Prior to that, free dress days were an unmitigated hell. A large minority of us used to 'forget' and wear our uniform... that way we only got a fine and usually lived it down within one week. Wearing our own clothes? That'd take a year.
no subject
Date: 2007-06-05 09:21 pm (UTC)Herr Mr. C
Who still wears a 'uniform' to work, but at least gets to chose his own tie...8)
no subject
Date: 2007-06-06 06:29 am (UTC)Dress was a way of enforcing group heirachies and social status. I was terrified of non-uniform days. Schools do not provide safe space for experimentation. Caring adults? Adolescence is a time when caring adults can't help you. Getting past the caring adults is simply a challenge for a lot of kids who want to excercise power and enforce their own group norms.
I appreciate you've had specific crappy experiences, but I don't think you can generalise from those.

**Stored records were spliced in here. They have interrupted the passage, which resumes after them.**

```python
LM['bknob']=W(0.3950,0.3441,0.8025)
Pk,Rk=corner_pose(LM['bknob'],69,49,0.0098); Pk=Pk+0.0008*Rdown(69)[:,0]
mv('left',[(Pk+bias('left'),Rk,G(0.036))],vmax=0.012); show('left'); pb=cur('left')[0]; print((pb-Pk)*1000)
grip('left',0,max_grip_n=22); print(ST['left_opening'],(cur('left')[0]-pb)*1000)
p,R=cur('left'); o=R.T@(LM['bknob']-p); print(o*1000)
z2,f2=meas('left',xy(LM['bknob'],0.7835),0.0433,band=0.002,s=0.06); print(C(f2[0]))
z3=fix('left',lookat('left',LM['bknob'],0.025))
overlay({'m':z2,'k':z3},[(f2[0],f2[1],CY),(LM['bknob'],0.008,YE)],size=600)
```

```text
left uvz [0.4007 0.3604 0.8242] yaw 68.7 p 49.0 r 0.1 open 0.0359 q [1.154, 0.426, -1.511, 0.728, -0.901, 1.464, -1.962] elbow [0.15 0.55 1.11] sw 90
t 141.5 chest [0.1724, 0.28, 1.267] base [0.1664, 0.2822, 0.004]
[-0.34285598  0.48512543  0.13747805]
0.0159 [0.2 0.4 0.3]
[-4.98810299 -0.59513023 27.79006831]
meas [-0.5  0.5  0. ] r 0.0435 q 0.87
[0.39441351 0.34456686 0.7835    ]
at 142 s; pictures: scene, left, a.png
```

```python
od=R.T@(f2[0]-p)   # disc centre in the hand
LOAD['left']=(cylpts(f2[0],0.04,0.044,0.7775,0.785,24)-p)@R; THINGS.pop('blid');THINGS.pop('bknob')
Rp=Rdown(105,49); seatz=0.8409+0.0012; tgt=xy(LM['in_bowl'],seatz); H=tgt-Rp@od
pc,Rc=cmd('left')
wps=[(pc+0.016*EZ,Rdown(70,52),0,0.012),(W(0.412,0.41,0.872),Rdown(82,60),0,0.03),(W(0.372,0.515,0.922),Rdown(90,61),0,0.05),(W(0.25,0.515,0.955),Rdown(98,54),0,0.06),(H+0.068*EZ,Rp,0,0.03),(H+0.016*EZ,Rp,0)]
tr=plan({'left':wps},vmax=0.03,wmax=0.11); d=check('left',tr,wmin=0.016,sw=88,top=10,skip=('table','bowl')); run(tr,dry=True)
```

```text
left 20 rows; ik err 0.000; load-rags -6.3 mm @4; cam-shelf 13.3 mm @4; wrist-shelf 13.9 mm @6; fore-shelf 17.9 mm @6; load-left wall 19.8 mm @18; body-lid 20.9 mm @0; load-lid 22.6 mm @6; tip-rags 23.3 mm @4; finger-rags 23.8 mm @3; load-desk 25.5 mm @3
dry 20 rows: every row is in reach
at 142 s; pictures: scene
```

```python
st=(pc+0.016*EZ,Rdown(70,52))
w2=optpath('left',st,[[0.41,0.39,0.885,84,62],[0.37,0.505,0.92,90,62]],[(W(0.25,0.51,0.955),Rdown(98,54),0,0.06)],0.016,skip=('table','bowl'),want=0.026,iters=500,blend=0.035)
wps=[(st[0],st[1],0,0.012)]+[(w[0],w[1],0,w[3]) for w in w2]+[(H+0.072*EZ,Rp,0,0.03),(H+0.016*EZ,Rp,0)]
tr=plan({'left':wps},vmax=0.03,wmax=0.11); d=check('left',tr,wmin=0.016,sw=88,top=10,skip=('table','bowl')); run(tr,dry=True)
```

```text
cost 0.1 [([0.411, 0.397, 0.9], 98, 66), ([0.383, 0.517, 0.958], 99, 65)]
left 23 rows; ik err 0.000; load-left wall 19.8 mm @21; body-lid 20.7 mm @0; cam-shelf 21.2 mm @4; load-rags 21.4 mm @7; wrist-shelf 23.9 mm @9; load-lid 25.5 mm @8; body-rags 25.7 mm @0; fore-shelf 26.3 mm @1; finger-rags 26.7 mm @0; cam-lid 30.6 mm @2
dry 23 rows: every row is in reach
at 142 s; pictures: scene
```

Perhaps no more than I can, anyway. Especially since your experience and your childrens' experiences are unusual.
no subject
Date: 2007-06-06 05:27 pm (UTC)Buisness suits are uniforms too. They are a compromise to show a little of your personality, but not too much. My school's uniform policy was policed in a relaxed manner, and the uniform sensible (moderate cost, no blazer, hard wearing, multiple options - eg polo shirt or shirt, pants, dress, shorts, skirt) so there was plenty of room to make small personalisations to the outfit. We also didn't have a winter to summer cutoff date, or any rules about layers, so could make decisions about dress to suit the weather. To me this represents something similar to what the buisness person faces each morning - some decisions but not too many - and as such is an ideal learning activity - some free choice but not so many as to be confusing. Oh and I think the customary punishment for being out of uniform without an excuse (of which a wider variety were accepted) was a small lunchtime detention, not being sent home - " appropriate enforcement and sanctions" is one of their terms of reference that perhaps you should most write about.
Uniforms only cover 5 days a week. The other 2 are plenty of time to learn to dress independantly. I had a clothing allowance and chose pretty much all my own non-school clothes by 12*, (even when free dressmaking was offered, I chose the patterns and fabrics) and by 14 was definately making decisions about buying the cheaper item or saving up general pocket money to buy the nicer item. And on weekends and after school I was dealing with the real world, not he insular world of the school. In the insular world of the school I wouldn't have been able to analyse the effects of wearing a low cut top on the boys - they were bad enough with shapeless shirts - not on any scale of reality.
*10-14 was the height of my tomboy period. Much contrast to now when I count the number of times i wear pants (not skirt) in a year on a hand, but a deliberate fashion choice at the time. I loved designing/choosing party outfits even then (mmm, that silk shirt I had), and i think I was lucky I didn't have to wear that stuff in front of my school mates. It would have taken years to find the confidence to find my own sense of style again after they had finished with me.